The two candidates for mayor of Sacramento spoke to a private panel at the Sacramento Metropolitan Chamber of Commerce before a crowd of Sacramento area businesspersons.
The media was not allowed in until the very end. It was an early opportunity to see both candidates stake out their ground in person.
Sacramento councilwoman Angelique Ashby and former state senate leader Darrell Steinberg spoke for more than an hour on everything from their breadth of experience, to their vision of Sacramento’s future and audience members said afterwards the two appeared to agree on more than what they disagreed on.
Ashby emphasized her youth and energy with a track record of delivering for her Natomas council district.
“I am, I always say, on fire for Sacramento. I have had tremendous results in my own district by reducing crime by 48 percent and improving business,” Ashby said afterwards.
Steinberg focused on his breadth of experience from city council to state Senate. “I’m running because I love my city. And I believe my experience, my reach and the fact that I’ve always delivered for Sacramento makes me the best choice,” Steinberg said.

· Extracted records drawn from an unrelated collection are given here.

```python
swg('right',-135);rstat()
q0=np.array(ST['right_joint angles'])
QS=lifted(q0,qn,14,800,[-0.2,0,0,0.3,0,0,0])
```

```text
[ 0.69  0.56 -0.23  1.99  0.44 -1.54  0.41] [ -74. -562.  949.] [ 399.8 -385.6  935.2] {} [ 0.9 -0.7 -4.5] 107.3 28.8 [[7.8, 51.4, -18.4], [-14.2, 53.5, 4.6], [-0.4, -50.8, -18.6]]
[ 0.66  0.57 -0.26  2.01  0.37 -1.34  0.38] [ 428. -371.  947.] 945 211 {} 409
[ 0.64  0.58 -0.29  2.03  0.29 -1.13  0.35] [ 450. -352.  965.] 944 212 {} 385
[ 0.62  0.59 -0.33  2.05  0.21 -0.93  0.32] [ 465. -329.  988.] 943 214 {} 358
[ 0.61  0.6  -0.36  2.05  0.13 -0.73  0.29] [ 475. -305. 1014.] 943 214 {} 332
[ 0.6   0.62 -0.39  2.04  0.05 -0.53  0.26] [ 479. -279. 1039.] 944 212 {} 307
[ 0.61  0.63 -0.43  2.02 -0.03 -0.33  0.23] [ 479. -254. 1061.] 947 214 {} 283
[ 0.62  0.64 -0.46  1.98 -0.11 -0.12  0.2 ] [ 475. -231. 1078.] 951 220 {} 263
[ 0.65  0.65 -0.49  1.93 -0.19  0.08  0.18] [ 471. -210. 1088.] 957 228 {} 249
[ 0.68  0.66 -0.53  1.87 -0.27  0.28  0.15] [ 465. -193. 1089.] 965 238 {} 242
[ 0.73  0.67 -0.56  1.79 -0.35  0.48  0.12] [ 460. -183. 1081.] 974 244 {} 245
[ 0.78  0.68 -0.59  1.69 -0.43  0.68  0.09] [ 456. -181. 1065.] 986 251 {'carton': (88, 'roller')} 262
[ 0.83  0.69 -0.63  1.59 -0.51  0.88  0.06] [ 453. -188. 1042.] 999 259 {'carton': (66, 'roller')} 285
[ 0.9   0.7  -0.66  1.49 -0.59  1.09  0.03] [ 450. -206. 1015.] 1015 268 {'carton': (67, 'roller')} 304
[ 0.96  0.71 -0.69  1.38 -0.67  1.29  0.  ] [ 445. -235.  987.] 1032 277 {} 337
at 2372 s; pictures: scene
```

Ashby said she saved her Natomas constituents money, while improving services. “I’ve been vice mayor and mayor pro tem for four years on the city council. No one in the history of the city, including my opponent, has ever done it two years consecutively,”Ashby said.
Steinberg complimented his rival but said his political, “reach” could provide for Sacramento.
“I think she’s been a very fine city counci lmember, but I’ve represented the entire city for 14 years. I was president of the senate and I always delivered for Sacramento,” Steinberg said after the discussion.
Many in the audience seeming pleased to have two strong candidates who were civil throughout. “I really like what both candidates had to say and I’m interested to see what happens next,” said businessman Zach Skeffington.
“I thought it was a terrific debate. They really got at substantive issues. They were nice to each other,” said businesswoman Sandy Smoley.
Even those who saw differences mostly seemed to want to wait and see.
“I think one is looking at it from the very ground up and another is looking at a very, very top down approach,” said businessman Makro Mlikotin. But when asked if he had a preference, he responded, “Well, I think the campaign is just started.”